Los asiste la necesidad imperiosa que el ser humano tiene de sentirse eterno, afirmarán algunos.
Otros dirán que esos arquetipos encubren las mismas naderías que aún defienden las oligarquías del clero y sus secuaces.
¿Se le pasará por la cabeza a alguien que Platón concibió ese mito para poner remedio a la terrible injusticia cometida con su maestro Sócrates?
La alegoría de la caverna, en gran parte, alude al titánico esfuerzo de su maestro por abrir los ojos de sus conciudadanos y apartarlos de unos mitos –además de una democracia corrupta– ya en franca decadencia, situación aquélla muy semejante a la situación en la que se encuentran hoy la religión oficial, y también –todo hay que decirlo– nuestras “democracias”, con sus políticos, tecnócratas y científicos vendidos al poder financiero, que es el único poder que nos gobierna en verdad.

Así, ni el mundo que los sentidos físicos perciben, ni aquel otro del Olimpo donde, a sus anchas, los dioses bajaban y subían y tan gratos eran al universo del poeta y al sentir popular, participan de esa dimensión intelectiva que nos permite acceder a los arquetipos platónicos. A través de ellos, Platón aprendió a guardar las distancias y no ser arrastrado por las continuas contingencias de la materia. Apeló a un universo perfecto, contrapuesto a éste otro, tan injusto y fugaz, con la intención de establecer las bases de una ética que permitiera al ser humano sentirse al abrigo del caos ocasionado por las apariencias y sus secuelas: precariedades, injusticias, sobornos y deslealtal.
María Antonia supo de ello, pero prefirió la magia simple de las palabras simples y empatizar con todo aquello que giraba y erguía a su alrededor, prefirió lanzarse al vacío para reencontrar, en su continua transformación, las múltiples formas que un sistema cerrado es incapaz de sostener y darle un abrigo.

En los sucesivos estados de ida y vuelta que, a lo largo de la historia, el ser humano entretejió, el tiempo que nos tocó en suerte es un tiempo que, aparentemente, se contrapone a aquél en que Sócrates y Platón propiciaron con su pensamiento un nuevo paradigma.

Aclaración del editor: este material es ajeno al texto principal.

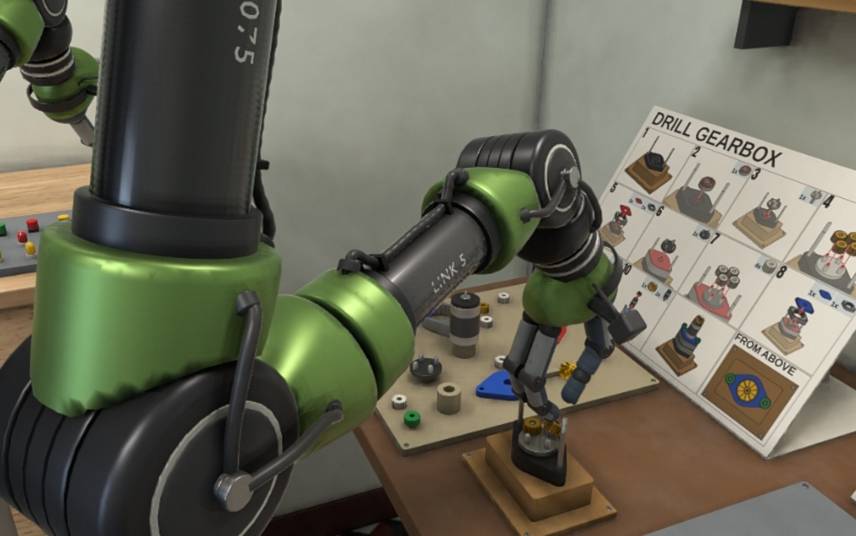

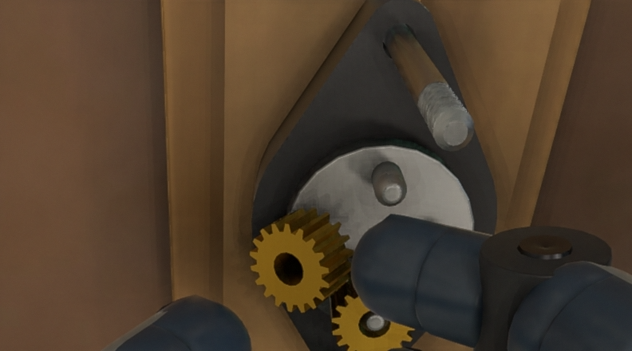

Digo aparentemente, porque, en el fondo, se halla atravesado por una misma necesidad: la necesidad de hacer más real el mundo en que vivimos: la necesidad de despojarlo de tantas y tantas costras superpuestas que, a lo largo de los siglos, acabaron por desfigurar su rostro más sustancial, tergiversarlo hasta convertirlo en el universo virtual que hoy nos aflije, un universo tan cerrado y abierto como aquel de la mitología, que Sócrates tanto denostó, contraponiéndole el austero saber que su daimon le dictaba y vino a consagrar su “conócete a ti mismo”.

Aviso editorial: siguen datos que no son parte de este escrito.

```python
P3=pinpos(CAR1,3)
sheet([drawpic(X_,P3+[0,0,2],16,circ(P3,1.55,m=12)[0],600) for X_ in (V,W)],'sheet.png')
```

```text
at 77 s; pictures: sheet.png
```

Este estado de “cosas” nos empuja hoy, a aquellos que nos duele el callejón sin salida donde nos hallamos inmersos, a augurar de nuevo en el vacío un nuevo paradigma, a auspiciarlo no tanto por vía intelectiva como por el palpitar y sentir del corazón, a presentirlo en el fluir de la sangre y los entresijos de nuestro cuerpo. Los excesos que remiten al mito o al raciocinio –ya nos lo advirtió Goya– terminan desembocando en una misma y delirante fascinación, un universo, tan distante y escondido, que acaba por desencadenar en nuestra almas la necesidad del acercamiento, la imperiosa necesidad de mirarnos cara a cara, al quedar desdibujados los rasgos del rostro que no acabaremos nunca de delinear.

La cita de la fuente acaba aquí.